Abd El-Mawgoud Heba K, AboulMagd Asmaa M, Shaker Ahmed M M, Hemdan Magdy M, Hassaballah Aya I, Farag Paula S
Chemistry Department, Faculty of Women for Arts, Science and Education, Ain Shams University, Heliopolis, 11767 Cairo, Egypt.
Pharmaceutical Chemistry Department, Faculty of Pharmacy, Nahda University (NUB), Beni-Suef, Egypt.
Bioorg Chem. 2025 Feb;155:108101. doi: 10.1016/j.bioorg.2024.108101. Epub 2025 Jan 8.

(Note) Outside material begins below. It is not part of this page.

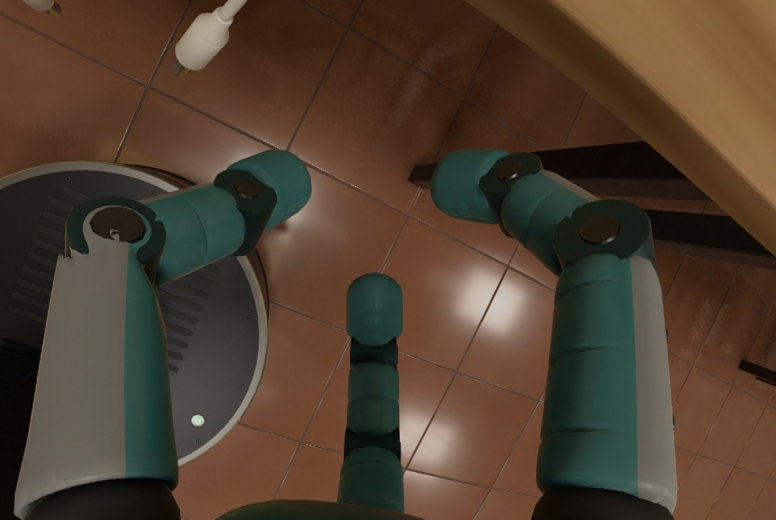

The escalating prevalence of antibiotic-resistant bacteria has led to a serious global public health problem; therefore, there is an urgent need for the development of structurally innovative antibacterial agents. In our study, different series of tetra-substituted thiophene derivatives were designed and synthesized by multi-component reactions (MCRs) in moderate to excellent yields. Some of the designed final compounds were synthesized by both microwave assisted method and traditional synthesis. Thirteen compounds were evaluated against antibiotic resistance bacteria ESKAPE, among which compounds 11, 13 and 17 showed the most potent inhibitory activities against multidrug-resistant Enterococcus faecalis with MIC (minimum inhibitory concentration) values as low as 15.62, 7.61 and 15.62 µg/mL, respectively. Two potent candidates 11 and 13 not only showed rapid bactericidal properties and impeded E. faecalis biofilm formation to effectually relieve the development of drug resistance, but also performed low toxicity toward human normal cells. Moreover, time dependent killing assay was performed that showed the reduction of the concentration of bacteria by 5.0 Log (CFU/mL) within 6 h, stronger than reference drug, ampicillin at the same concentration. Additionally, mechanistic investigation demonstrated that both compounds 11 and 13 could exert inhibitory activity against DHPS with IC value of 1.73 and 4.67 µM, respectively and against DNA gyrase enzyme with IC value of 0.07 and 0.04 µM, respectively. Moreover, the cytotoxic activity of the most active compound was crucial to be determined that showed IC value of 75.42 µM. Molecular docking indicated that the binding of both compounds 11 and 13 to DHPS and DNA gyrase enzymes could hinder their function. These results can provide novel structures of antibacterial drugs chemically different from currently known antibiotics and broaden prospects for the development of effective antibiotics against antibiotic-resistant bacteria.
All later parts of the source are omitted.